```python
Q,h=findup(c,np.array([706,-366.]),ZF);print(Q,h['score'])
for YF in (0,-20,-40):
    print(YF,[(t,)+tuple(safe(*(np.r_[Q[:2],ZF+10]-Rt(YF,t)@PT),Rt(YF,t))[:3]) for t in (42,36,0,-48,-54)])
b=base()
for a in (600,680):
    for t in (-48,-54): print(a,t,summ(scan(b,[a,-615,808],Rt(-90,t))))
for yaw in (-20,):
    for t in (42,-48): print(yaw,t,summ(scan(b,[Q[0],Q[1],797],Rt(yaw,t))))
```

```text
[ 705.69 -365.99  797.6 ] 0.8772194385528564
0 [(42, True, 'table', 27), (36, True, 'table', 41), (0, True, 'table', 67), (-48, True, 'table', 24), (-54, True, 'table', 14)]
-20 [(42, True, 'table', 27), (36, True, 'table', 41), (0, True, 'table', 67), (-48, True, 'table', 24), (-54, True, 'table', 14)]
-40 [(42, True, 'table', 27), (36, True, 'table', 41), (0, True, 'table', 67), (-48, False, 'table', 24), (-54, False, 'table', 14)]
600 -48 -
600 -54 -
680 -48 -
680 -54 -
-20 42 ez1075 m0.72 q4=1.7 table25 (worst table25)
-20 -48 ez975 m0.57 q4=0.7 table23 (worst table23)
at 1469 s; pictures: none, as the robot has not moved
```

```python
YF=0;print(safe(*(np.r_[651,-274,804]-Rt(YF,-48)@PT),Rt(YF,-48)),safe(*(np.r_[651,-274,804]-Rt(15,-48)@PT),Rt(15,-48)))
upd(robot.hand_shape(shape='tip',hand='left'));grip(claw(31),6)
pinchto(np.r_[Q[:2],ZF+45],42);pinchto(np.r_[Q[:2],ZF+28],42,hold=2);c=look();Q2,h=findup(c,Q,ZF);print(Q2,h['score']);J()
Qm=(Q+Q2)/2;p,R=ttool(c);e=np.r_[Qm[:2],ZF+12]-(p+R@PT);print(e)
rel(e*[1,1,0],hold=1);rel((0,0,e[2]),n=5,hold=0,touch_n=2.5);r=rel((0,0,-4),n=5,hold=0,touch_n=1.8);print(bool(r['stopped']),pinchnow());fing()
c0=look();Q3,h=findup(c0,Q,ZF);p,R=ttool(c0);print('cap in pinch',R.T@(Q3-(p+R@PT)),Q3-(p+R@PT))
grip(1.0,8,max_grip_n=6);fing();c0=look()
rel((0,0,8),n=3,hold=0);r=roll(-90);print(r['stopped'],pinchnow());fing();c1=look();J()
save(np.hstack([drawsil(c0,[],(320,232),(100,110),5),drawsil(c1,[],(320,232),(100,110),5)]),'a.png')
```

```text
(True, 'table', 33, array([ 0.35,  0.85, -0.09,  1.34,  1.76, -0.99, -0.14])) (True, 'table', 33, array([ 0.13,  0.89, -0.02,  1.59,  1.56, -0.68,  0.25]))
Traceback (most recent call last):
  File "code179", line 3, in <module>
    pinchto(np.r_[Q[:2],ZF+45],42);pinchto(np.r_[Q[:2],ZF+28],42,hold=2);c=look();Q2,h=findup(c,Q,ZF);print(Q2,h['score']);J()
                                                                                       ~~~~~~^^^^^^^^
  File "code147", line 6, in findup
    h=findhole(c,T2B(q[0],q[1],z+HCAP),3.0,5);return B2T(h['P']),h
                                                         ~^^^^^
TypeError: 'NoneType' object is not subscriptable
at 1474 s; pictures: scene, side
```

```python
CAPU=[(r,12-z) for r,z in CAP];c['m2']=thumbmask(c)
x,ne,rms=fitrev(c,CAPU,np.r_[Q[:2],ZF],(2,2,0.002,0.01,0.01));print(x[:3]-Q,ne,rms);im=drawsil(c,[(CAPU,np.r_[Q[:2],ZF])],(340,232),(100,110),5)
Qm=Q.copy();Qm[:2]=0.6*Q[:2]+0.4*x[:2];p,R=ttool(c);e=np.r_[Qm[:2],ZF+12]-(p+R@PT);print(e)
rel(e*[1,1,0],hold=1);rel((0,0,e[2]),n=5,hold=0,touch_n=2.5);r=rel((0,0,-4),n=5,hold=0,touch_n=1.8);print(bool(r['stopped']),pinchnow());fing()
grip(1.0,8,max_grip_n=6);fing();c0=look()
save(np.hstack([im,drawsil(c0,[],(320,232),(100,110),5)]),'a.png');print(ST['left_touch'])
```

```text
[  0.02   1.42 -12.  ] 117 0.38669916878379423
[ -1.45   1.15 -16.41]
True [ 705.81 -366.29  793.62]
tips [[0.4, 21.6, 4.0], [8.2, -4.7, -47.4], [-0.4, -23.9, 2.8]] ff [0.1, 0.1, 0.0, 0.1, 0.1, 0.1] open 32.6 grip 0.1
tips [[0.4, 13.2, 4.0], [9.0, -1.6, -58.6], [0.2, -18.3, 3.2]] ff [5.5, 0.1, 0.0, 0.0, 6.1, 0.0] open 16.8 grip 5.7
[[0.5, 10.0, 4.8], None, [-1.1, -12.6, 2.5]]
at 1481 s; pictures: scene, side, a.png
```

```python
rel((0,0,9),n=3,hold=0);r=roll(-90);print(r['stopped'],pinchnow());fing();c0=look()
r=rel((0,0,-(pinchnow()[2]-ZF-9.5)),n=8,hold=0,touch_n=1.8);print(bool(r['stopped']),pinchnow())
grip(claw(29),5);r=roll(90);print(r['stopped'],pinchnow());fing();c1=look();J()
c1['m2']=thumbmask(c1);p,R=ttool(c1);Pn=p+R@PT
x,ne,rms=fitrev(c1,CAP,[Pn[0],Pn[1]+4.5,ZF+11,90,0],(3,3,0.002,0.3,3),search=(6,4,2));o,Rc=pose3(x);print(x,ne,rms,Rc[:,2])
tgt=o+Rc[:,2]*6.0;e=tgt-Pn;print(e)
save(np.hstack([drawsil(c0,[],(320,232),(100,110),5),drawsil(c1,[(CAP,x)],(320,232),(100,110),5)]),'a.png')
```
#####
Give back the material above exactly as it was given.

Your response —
```python
Q,h=findup(c,np.array([706,-366.]),ZF);print(Q,h['score'])
for YF in (0,-20,-40):
    print(YF,[(t,)+tuple(safe(*(np.r_[Q[:2],ZF+10]-Rt(YF,t)@PT),Rt(YF,t))[:3]) for t in (42,36,0,-48,-54)])
b=base()
for a in (600,680):
    for t in (-48,-54): print(a,t,summ(scan(b,[a,-615,808],Rt(-90,t))))
for yaw in (-20,):
    for t in (42,-48): print(yaw,t,summ(scan(b,[Q[0],Q[1],797],Rt(yaw,t))))
```

```text
[ 705.69 -365.99  797.6 ] 0.8772194385528564
0 [(42, True, 'table', 27), (36, True, 'table', 41), (0, True, 'table', 67), (-48, True, 'table', 24), (-54, True, 'table', 14)]
-20 [(42, True, 'table', 27), (36, True, 'table', 41), (0, True, 'table', 67), (-48, True, 'table', 24), (-54, True, 'table', 14)]
-40 [(42, True, 'table', 27), (36, True, 'table', 41), (0, True, 'table', 67), (-48, False, 'table', 24), (-54, False, 'table', 14)]
600 -48 -
600 -54 -
680 -48 -
680 -54 -
-20 42 ez1075 m0.72 q4=1.7 table25 (worst table25)
-20 -48 ez975 m0.57 q4=0.7 table23 (worst table23)
at 1469 s; pictures: none, as the robot has not moved
```

```python
YF=0;print(safe(*(np.r_[651,-274,804]-Rt(YF,-48)@PT),Rt(YF,-48)),safe(*(np.r_[651,-274,804]-Rt(15,-48)@PT),Rt(15,-48)))
upd(robot.hand_shape(shape='tip',hand='left'));grip(claw(31),6)
pinchto(np.r_[Q[:2],ZF+45],42);pinchto(np.r_[Q[:2],ZF+28],42,hold=2);c=look();Q2,h=findup(c,Q,ZF);print(Q2,h['score']);J()
Qm=(Q+Q2)/2;p,R=ttool(c);e=np.r_[Qm[:2],ZF+12]-(p+R@PT);print(e)
rel(e*[1,1,0],hold=1);rel((0,0,e[2]),n=5,hold=0,touch_n=2.5);r=rel((0,0,-4),n=5,hold=0,touch_n=1.8);print(bool(r['stopped']),pinchnow());fing()
c0=look();Q3,h=findup(c0,Q,ZF);p,R=ttool(c0);print('cap in pinch',R.T@(Q3-(p+R@PT)),Q3-(p+R@PT))
grip(1.0,8,max_grip_n=6);fing();c0=look()
rel((0,0,8),n=3,hold=0);r=roll(-90);print(r['stopped'],pinchnow());fing();c1=look();J()
save(np.hstack([drawsil(c0,[],(320,232),(100,110),5),drawsil(c1,[],(320,232),(100,110),5)]),'a.png')
```

```text
(True, 'table', 33, array([ 0.35,  0.85, -0.09,  1.34,  1.76, -0.99, -0.14])) (True, 'table', 33, array([ 0.13,  0.89, -0.02,  1.59,  1.56, -0.68,  0.25]))
Traceback (most recent call last):
  File "code179", line 3, in <module>
    pinchto(np.r_[Q[:2],ZF+45],42);pinchto(np.r_[Q[:2],ZF+28],42,hold=2);c=look();Q2,h=findup(c,Q,ZF);print(Q2,h['score']);J()
                                                                                       ~~~~~~^^^^^^^^
  File "code147", line 6, in findup
    h=findhole(c,T2B(q[0],q[1],z+HCAP),3.0,5);return B2T(h['P']),h
                                                         ~^^^^^
TypeError: 'NoneType' object is not subscriptable
at 1474 s; pictures: scene, side
```

```python
CAPU=[(r,12-z) for r,z in CAP];c['m2']=thumbmask(c)
x,ne,rms=fitrev(c,CAPU,np.r_[Q[:2],ZF],(2,2,0.002,0.01,0.01));print(x[:3]-Q,ne,rms);im=drawsil(c,[(CAPU,np.r_[Q[:2],ZF])],(340,232),(100,110),5)
Qm=Q.copy();Qm[:2]=0.6*Q[:2]+0.4*x[:2];p,R=ttool(c);e=np.r_[Qm[:2],ZF+12]-(p+R@PT);print(e)
rel(e*[1,1,0],hold=1);rel((0,0,e[2]),n=5,hold=0,touch_n=2.5);r=rel((0,0,-4),n=5,hold=0,touch_n=1.8);print(bool(r['stopped']),pinchnow());fing()
grip(1.0,8,max_grip_n=6);fing();c0=look()
save(np.hstack([im,drawsil(c0,[],(320,232),(100,110),5)]),'a.png');print(ST['left_touch'])
```

```text
[  0.02   1.42 -12.  ] 117 0.38669916878379423
[ -1.45   1.15 -16.41]
True [ 705.81 -366.29  793.62]
tips [[0.4, 21.6, 4.0], [8.2, -4.7, -47.4], [-0.4, -23.9, 2.8]] ff [0.1, 0.1, 0.0, 0.1, 0.1, 0.1] open 32.6 grip 0.1
tips [[0.4, 13.2, 4.0], [9.0, -1.6, -58.6], [0.2, -18.3, 3.2]] ff [5.5, 0.1, 0.0, 0.0, 6.1, 0.0] open 16.8 grip 5.7
[[0.5, 10.0, 4.8], None, [-1.1, -12.6, 2.5]]
at 1481 s; pictures: scene, side, a.png
```

```python
rel((0,0,9),n=3,hold=0);r=roll(-90);print(r['stopped'],pinchnow());fing();c0=look()
r=rel((0,0,-(pinchnow()[2]-ZF-9.5)),n=8,hold=0,touch_n=1.8);print(bool(r['stopped']),pinchnow())
grip(claw(29),5);r=roll(90);print(r['stopped'],pinchnow());fing();c1=look();J()
c1['m2']=thumbmask(c1);p,R=ttool(c1);Pn=p+R@PT
x,ne,rms=fitrev(c1,CAP,[Pn[0],Pn[1]+4.5,ZF+11,90,0],(3,3,0.002,0.3,3),search=(6,4,2));o,Rc=pose3(x);print(x,ne,rms,Rc[:,2])
tgt=o+Rc[:,2]*6.0;e=tgt-Pn;print(e)
save(np.hstack([drawsil(c0,[],(320,232),(100,110),5),drawsil(c1,[(CAP,x)],(320,232),(100,110),5)]),'a.png')
```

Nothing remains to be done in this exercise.